History professor Seth Cotlar has been selected to participate in a seminar sponsored by the Council of Independent Colleges on Slave Narratives this June.
Cotlar is one of 27 faculty members chosen from nearly 100 nominees to gather at Yale University for the collaborative discussion.
According to the Council’s website, “The seminar will use the slave narratives, as well as some other assigned secondary reading, to comprehend the lived experience of slaves themselves in the transition from bondage to freedom.”
Cotlar says he is eager to learn from fellow historians and professors.
“It’s a great opportunity to pick up ideas from other professors and historians, whether it be texts they use, questions they ask, assignments they teach or projects they’ve done with students,” Cotlar says.
“People often approach teaching the same subject in really different ways, so I think that will be valuable for me to learn from other folks who are there.”
Yale history professor David Blight, one of the top scholars on American slavery, will lead the seminar.
“Blight is a phenomenal historian and has written a number of really important books on the topic,” Cotlar says. “It’s like a chance to go back to school as a student with someone who is probably one of the world’s leading thinkers and experts on the topic.”
Working with notable scholars will help Cotlar generate new ideas and resources for his own classes, he says.
“Just this past year, I taught for the first time a history course on the experience of enslavement in the 19th century U.S.,” Cotlar says. “It was oriented around primary sources and reading slave narratives and interviews with formerly enslaved people. I think this seminar will enable me to add new things to that class and refine it.”

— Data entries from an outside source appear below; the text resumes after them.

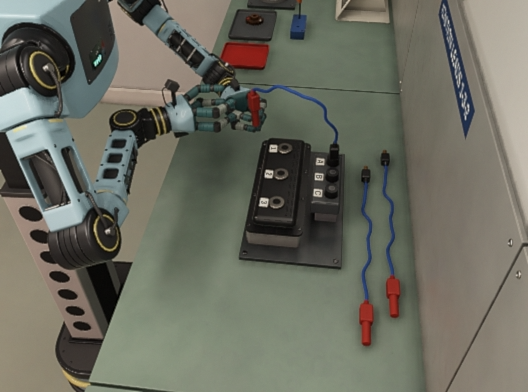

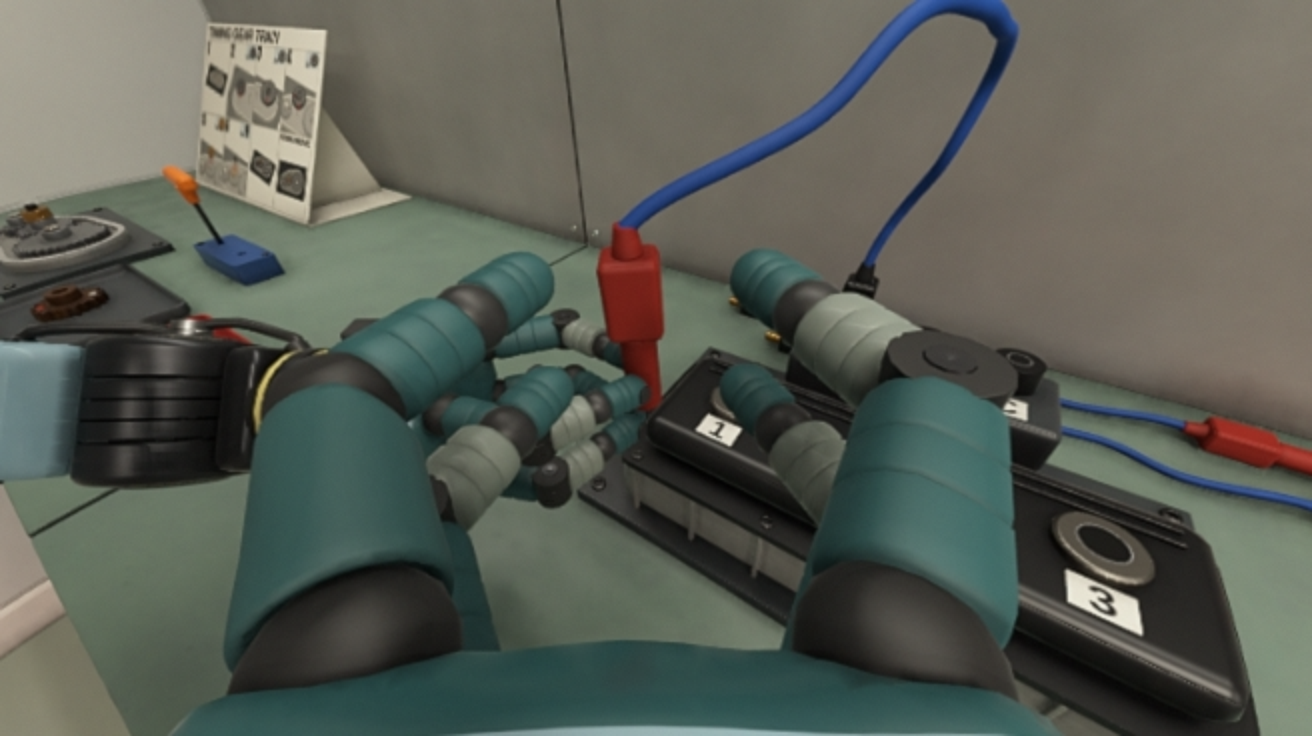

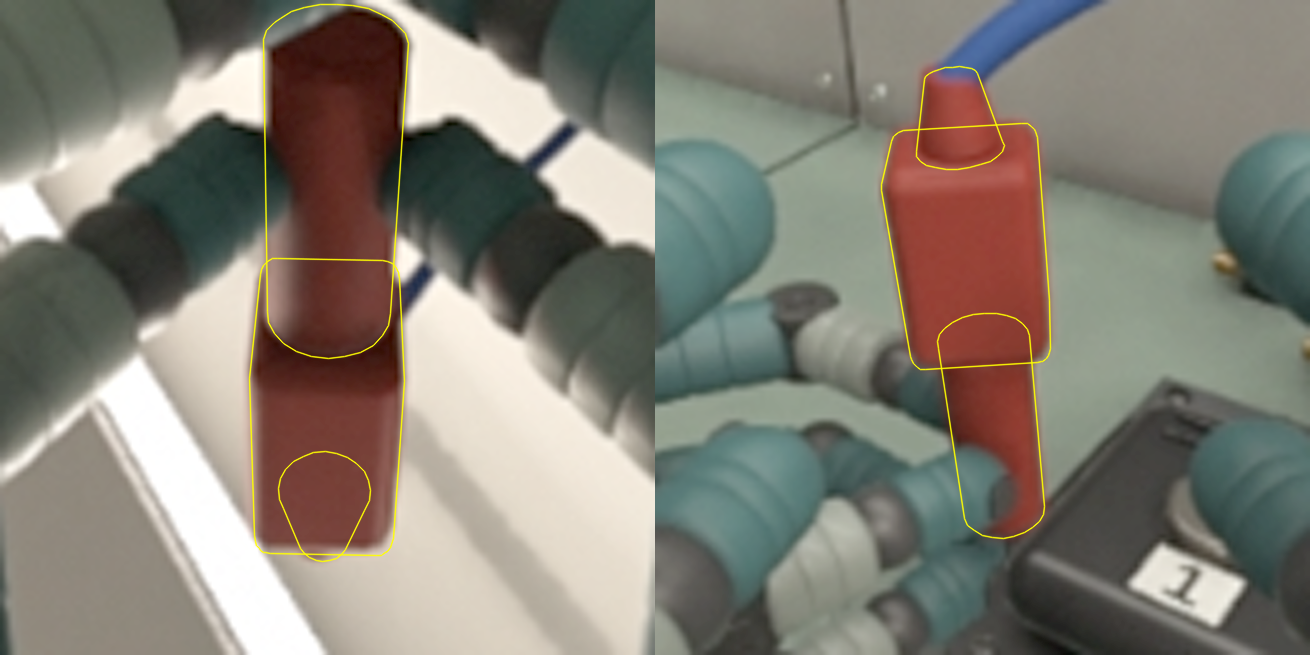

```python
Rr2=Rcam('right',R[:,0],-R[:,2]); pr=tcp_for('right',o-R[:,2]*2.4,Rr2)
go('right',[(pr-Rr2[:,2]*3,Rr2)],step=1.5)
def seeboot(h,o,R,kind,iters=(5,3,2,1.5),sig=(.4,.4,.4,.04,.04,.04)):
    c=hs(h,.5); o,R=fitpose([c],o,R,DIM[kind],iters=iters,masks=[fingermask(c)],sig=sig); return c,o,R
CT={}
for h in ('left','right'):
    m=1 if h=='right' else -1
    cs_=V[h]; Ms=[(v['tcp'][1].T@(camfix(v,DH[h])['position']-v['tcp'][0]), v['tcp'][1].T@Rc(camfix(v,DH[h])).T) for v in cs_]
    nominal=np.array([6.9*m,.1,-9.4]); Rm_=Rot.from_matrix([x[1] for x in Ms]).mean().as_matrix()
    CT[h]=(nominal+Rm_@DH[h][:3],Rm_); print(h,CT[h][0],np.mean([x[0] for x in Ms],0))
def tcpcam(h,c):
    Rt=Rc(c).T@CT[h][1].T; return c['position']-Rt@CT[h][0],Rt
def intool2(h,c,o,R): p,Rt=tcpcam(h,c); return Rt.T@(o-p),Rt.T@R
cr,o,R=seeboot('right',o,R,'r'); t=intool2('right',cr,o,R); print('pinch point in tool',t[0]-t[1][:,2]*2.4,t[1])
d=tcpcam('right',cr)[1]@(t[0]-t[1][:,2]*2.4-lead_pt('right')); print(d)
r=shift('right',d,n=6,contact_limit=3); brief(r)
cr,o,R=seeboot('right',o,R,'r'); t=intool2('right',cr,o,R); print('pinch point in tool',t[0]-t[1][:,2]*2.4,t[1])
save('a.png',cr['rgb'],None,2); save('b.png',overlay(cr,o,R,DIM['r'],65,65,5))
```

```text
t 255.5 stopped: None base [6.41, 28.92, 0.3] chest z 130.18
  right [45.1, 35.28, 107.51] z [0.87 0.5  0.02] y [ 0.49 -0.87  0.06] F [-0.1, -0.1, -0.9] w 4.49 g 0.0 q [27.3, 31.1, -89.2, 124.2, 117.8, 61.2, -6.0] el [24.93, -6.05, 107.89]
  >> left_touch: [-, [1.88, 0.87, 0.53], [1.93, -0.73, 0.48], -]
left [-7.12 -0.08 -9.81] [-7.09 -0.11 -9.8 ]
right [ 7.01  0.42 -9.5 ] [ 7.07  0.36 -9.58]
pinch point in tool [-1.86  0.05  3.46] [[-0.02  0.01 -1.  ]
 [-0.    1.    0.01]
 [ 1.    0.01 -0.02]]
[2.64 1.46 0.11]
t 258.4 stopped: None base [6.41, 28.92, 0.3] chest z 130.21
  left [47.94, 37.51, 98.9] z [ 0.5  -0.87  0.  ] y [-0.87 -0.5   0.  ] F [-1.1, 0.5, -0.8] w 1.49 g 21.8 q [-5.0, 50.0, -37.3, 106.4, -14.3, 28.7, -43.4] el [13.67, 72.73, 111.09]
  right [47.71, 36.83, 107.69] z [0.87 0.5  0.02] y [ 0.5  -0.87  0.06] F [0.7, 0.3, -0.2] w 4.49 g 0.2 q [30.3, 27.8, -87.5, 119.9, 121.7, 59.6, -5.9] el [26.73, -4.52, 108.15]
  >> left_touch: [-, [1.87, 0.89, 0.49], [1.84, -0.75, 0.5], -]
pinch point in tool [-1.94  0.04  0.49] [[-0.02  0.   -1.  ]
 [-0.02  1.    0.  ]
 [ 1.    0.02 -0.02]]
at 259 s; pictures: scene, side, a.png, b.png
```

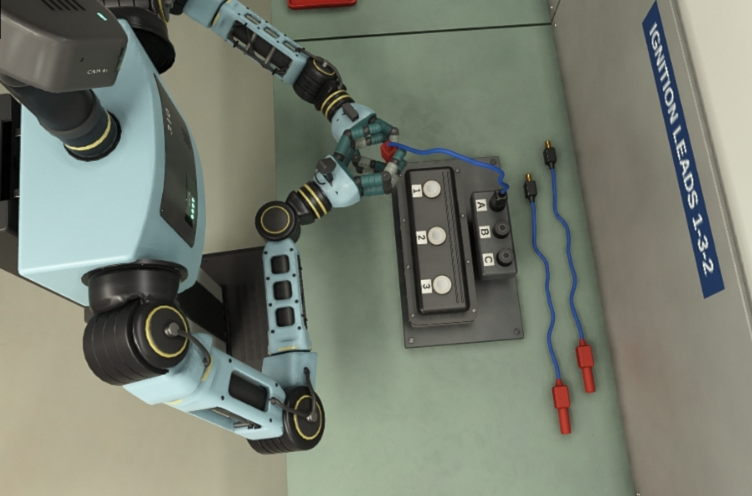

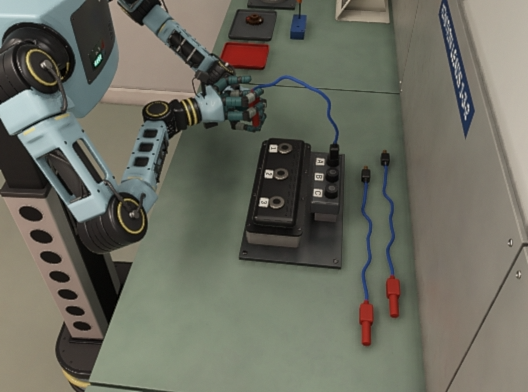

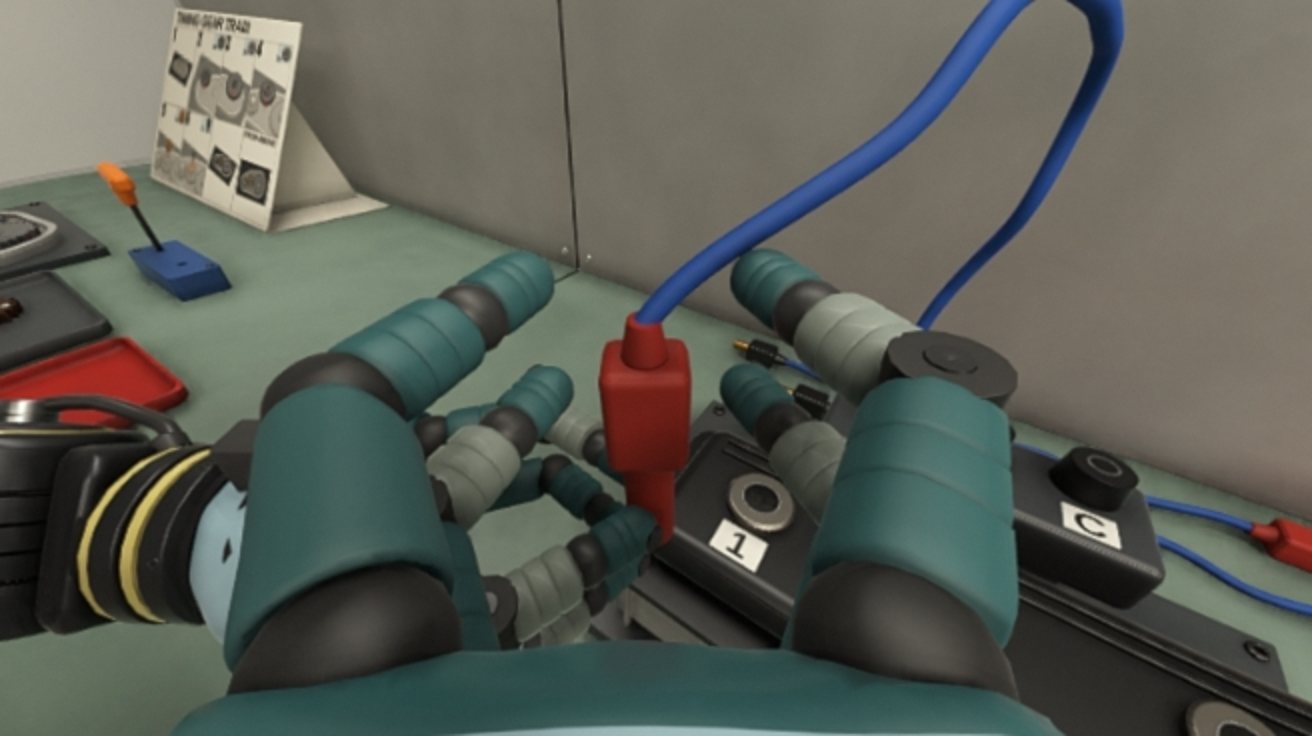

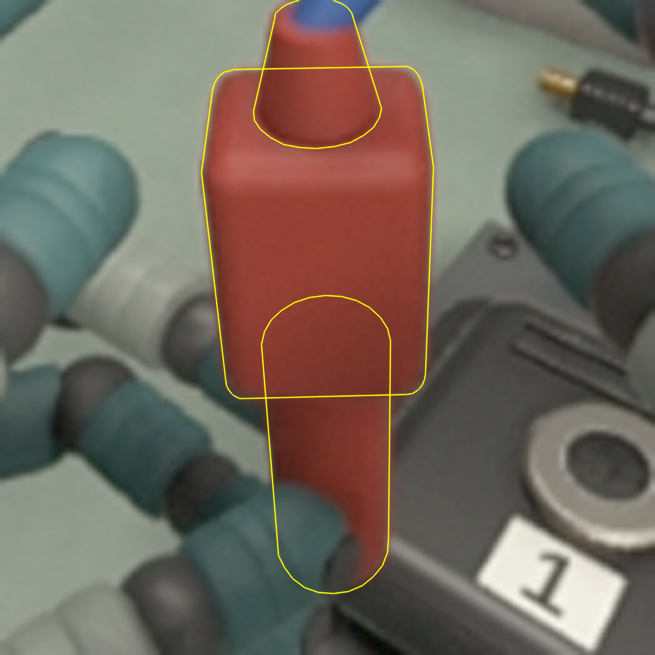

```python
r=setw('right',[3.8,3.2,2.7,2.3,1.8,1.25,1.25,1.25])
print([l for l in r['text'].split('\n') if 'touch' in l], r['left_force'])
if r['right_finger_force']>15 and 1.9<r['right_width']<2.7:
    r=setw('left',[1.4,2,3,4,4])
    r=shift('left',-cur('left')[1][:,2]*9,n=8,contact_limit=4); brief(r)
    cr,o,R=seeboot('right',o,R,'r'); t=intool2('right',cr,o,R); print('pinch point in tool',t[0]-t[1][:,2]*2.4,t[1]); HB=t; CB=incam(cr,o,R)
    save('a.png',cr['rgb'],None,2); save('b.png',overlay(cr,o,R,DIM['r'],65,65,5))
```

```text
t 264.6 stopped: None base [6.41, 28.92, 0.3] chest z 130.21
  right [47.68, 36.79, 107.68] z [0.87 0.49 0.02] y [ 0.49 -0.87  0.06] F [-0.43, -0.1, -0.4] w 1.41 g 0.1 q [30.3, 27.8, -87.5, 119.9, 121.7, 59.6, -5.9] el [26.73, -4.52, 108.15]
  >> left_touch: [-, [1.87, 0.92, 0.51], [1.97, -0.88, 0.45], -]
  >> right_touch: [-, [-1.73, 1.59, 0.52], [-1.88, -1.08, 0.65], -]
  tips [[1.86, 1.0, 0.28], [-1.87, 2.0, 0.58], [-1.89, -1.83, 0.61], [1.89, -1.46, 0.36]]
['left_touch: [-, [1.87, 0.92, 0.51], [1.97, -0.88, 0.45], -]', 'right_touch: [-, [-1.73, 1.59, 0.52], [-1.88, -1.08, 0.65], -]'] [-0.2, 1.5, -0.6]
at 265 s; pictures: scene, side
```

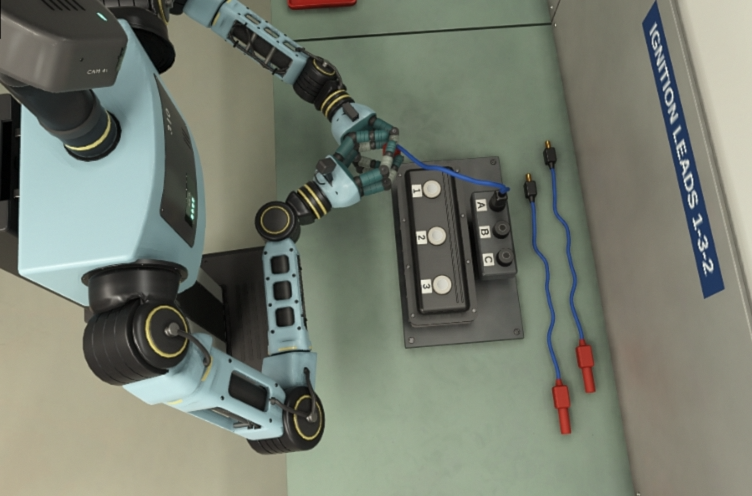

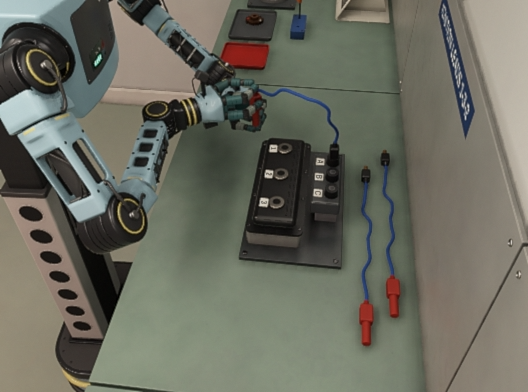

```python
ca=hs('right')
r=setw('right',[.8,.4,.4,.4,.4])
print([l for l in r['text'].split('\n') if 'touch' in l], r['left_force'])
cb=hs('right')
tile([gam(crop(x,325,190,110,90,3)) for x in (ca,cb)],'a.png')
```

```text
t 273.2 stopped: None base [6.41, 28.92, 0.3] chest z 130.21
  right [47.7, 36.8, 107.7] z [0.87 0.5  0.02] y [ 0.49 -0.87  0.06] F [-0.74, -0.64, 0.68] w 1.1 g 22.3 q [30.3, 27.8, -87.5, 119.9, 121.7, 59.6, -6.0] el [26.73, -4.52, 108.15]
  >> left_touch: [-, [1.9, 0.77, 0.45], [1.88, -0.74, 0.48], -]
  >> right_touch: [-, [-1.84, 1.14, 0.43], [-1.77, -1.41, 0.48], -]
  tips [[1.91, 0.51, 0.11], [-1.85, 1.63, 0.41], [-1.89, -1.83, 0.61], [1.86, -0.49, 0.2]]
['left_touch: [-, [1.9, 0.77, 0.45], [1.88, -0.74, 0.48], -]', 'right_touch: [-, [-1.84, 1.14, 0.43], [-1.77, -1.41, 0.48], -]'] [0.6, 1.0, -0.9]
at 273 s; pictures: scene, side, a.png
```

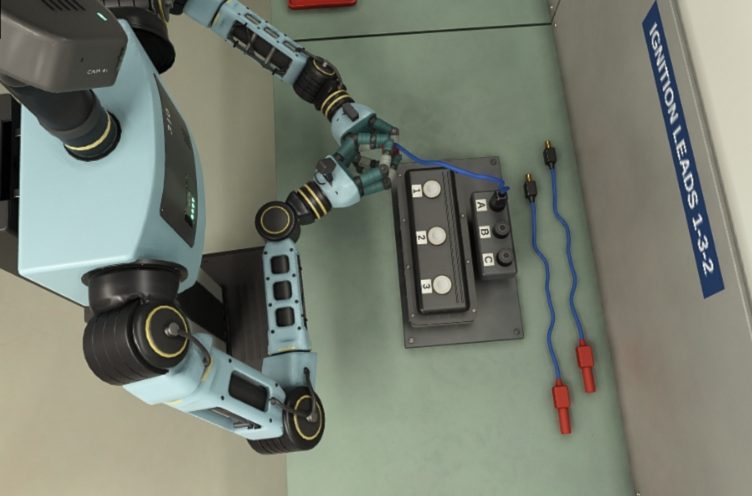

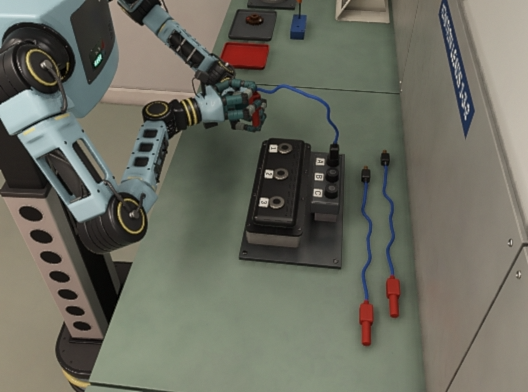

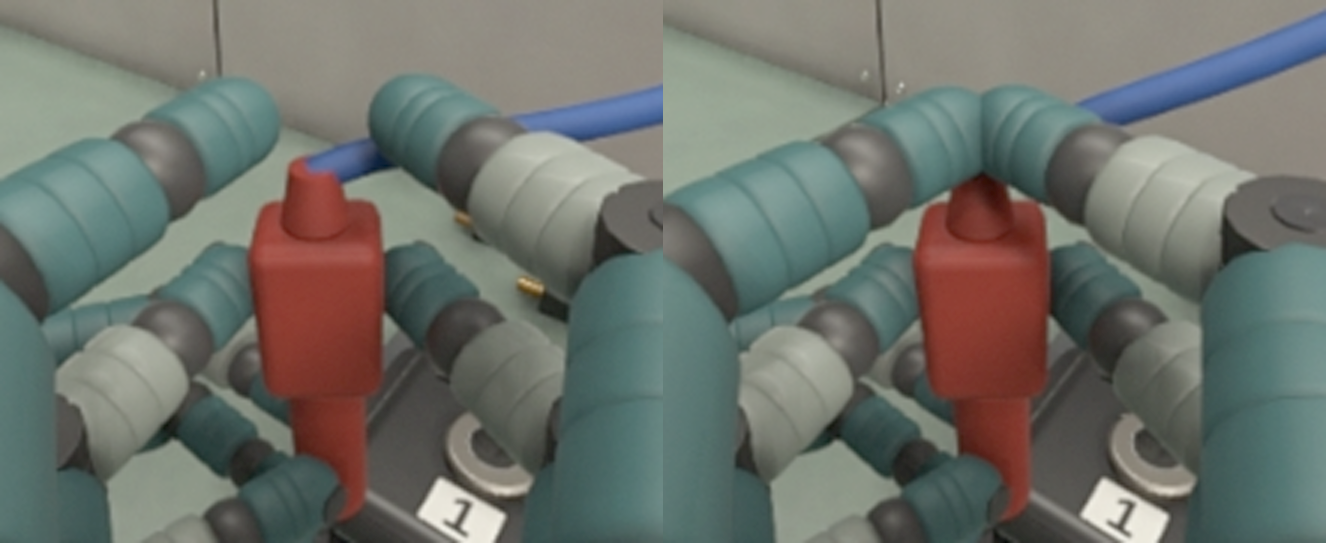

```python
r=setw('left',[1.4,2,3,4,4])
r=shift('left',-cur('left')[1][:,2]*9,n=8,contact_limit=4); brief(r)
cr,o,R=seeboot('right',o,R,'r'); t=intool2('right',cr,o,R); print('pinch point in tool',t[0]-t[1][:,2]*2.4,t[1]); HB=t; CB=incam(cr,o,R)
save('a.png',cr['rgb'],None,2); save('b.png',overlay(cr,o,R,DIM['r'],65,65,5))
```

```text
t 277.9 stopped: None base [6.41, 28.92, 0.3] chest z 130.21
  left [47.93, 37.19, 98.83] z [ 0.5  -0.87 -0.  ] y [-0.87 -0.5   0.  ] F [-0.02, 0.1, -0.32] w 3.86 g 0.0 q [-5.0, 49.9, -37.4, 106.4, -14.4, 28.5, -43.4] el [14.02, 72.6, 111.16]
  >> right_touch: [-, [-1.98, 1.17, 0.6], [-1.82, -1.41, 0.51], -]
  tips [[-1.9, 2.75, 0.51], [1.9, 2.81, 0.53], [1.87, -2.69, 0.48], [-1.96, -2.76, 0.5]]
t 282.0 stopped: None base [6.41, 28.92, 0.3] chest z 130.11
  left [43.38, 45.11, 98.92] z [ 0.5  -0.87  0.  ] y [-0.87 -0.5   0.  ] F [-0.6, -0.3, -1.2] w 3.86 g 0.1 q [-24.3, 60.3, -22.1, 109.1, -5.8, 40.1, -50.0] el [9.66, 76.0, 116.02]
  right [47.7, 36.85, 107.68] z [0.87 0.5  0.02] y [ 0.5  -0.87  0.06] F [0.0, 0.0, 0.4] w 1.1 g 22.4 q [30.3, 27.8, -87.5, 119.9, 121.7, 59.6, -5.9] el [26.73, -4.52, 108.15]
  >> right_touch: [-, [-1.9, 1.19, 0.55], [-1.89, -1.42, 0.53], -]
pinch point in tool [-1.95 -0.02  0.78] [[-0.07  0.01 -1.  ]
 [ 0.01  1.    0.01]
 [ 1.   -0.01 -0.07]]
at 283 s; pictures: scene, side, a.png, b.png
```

Some of the seminar attendees also work with students to contribute to digital history archives, and Cotlar says he hopes to engage Willamette students in that process.
“The students in the experience of enslavement class write extended research papers, and there are many ongoing research projects that students here could get involved with,” Cotlar says. “A lot of work has been done to build the archive of African American history over the past 30 or 40 years, but there’s still a lot to do.”
Cotlar will be on sabbatical next year, during which time he will be working on his second monograph. Cotlar’s first book, “Tom Paine's America: The Rise and Fall of Trans-Atlantic Radicalism in the Early Republic,” won the Best First Book Prize from the Society for Historians of the Early American Republic. His second book will explore the cultural history of nostalgia in modernizing America and the disruptive impact the internal slave trade had on the lives of enslaved people in the 19th century.
“Part of that book draws on slave narratives as its source base,” Cotlar says. “So this seminar will give me a chance to really think carefully about how I want to use those sources.”